Pendant longtemps, l’Italie a été perçue comme une périphérie de l’innovation européenne. Peu identifiée comme un terrain naturel pour les investisseurs en capital-risque, encore moins comme une source régulière de scale-ups technologiques. Pourtant, les lignes bougent.
Le dernier rapport semestriel de Growth Capital et Italian Tech Alliance sur le capital-risque en Italie en atteste : un écosystème se structure, se stabilise, et s’ouvre progressivement à l’Europe.
Une dynamique soutenue, même sans méga-tours
Au premier semestre 2025, 210 opérations ont été recensées pour 545 M€ investis, un niveau conforme aux moyennes de 2023 et 2024, malgré l’absence de méga-tours. L’activité reste concentrée sur les premiers stades – pré-seed, seed et bridge – qui représentent 60 % des montants levés. Mais les séries A prennent désormais une place centrale, avec 29 levées représentant 222 M€, soit plus de 40 % des montants investis. Leur taille moyenne continue de croître, preuve d’une montée en puissance structurée du marché early stage italien.
Dans un climat européen encore fragile, cette stabilité relative interpelle.
Des secteurs profonds, alignés sur les grands enjeux continentaux
Ce qui distingue l’Italie n’est pas une course au volume, mais une concentration sur des verticales à fort enjeu : Life Sciences, Deeptech, FinTech, Smart City. Des secteurs critiques, souvent moins médiatisés, mais porteurs de vraies opportunités de croissance durable.
Bien que souvent en dessous des radars internationaux du fait de leur taille, les deals présentent un contenu technologique et un ancrage industriel qui en font des cibles crédibles pour les investisseurs paneuropéens.
Une ouverture institutionnelle assumée… et stratégique
Cette dynamique n’aurait pas émergé sans un cadre public structurant. CDP Venture Capital, l’équivalent italien de Bpifrance, joue un rôle moteur dans cette transformation. À travers ses fonds régionaux, thématiques et internationaux, CDP a apporté lisibilité, confiance et capital au marché.
Le programme FoF Internazionale incarne cette stratégie d’ouverture. Il vise explicitement à attirer des fonds européens pour accompagner les scale-ups italiennes dans leur développement. Plusieurs investisseurs transfrontaliers, notamment français, y ont déjà répondu, séduits par un cadre concret et de bonnes conditions de co-investissement.

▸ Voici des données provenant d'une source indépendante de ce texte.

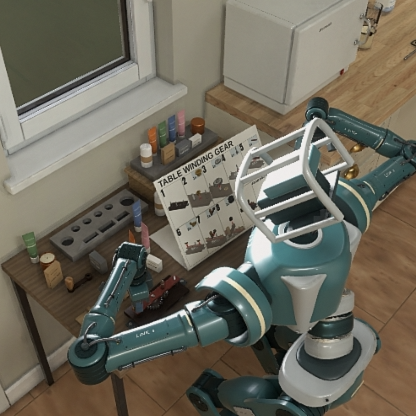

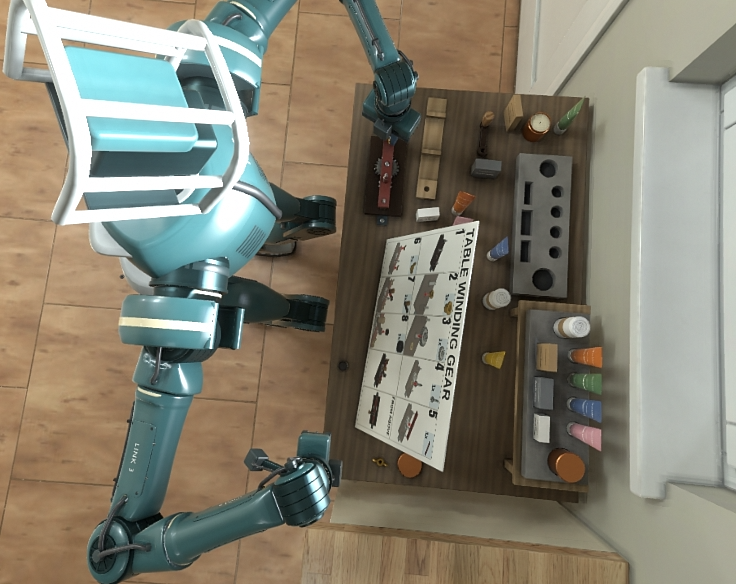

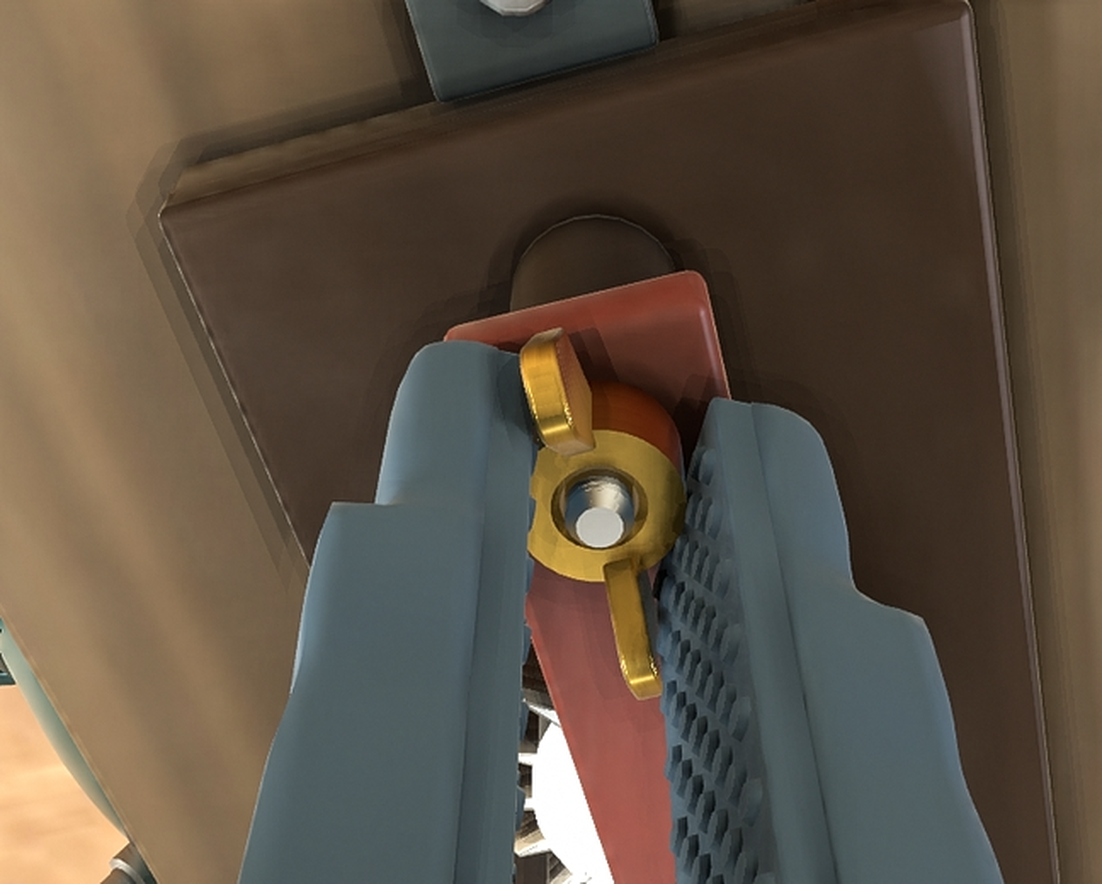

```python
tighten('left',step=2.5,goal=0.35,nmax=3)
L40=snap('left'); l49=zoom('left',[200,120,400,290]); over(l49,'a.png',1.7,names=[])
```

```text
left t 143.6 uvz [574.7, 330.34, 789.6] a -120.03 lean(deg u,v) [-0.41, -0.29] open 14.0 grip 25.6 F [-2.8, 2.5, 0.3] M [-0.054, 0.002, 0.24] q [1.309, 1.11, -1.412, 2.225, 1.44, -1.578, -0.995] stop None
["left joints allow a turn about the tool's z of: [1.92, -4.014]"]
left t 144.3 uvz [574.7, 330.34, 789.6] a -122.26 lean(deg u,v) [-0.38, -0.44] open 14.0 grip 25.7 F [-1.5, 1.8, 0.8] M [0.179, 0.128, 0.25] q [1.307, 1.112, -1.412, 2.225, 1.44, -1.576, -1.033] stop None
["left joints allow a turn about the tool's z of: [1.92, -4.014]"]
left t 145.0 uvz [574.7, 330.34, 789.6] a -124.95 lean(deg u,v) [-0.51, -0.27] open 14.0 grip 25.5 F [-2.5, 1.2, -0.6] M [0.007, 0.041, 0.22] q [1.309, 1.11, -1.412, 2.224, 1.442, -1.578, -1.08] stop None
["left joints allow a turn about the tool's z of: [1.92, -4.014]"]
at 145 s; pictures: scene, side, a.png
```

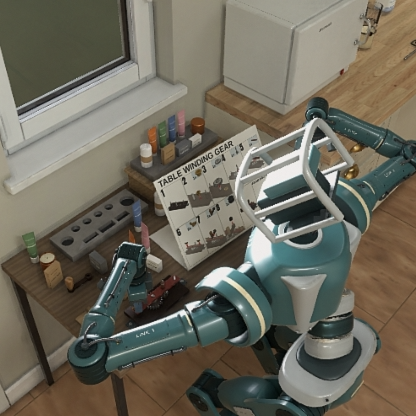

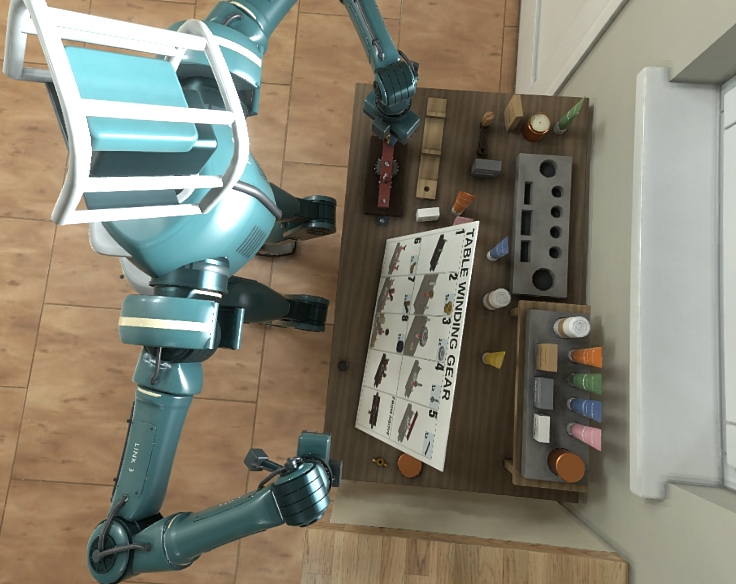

Un climat en demi-teinte, mais des opportunités à saisir maintenant
Pourtant, le VC Index, baromètre semestriel du marché, reflète une ambivalence. ll s’établit à 4,8 en juin 2025, en repli par rapport à son pic de décembre dernier (5,6). Les indicateurs quantitatifs restent solides — taille des tours, présence d’investisseurs internationaux — mais le sentiment général se détériore.
Les startups comme les investisseurs anticipent un allongement des délais de levée, une pression accrue sur les valorisations, et une faible probabilité d’exit à court terme. Une prudence cohérente avec le climat global européen, mais qui ne remet pas en cause les fondamentaux du marché italien : un dealflow actif, des thèses sectorielles cohérentes, une architecture institutionnelle claire. Et surtout : les portes sont ouvertes. Les fonds européens, notamment ceux à la recherche de nouveaux relais de croissance, ont tout intérêt à s’y intéresser aujourd’hui.
L’Italie n’est plus une exception à la carte VC européenne, elle est une extension logique, pour qui pense l’investissement comme un projet continental.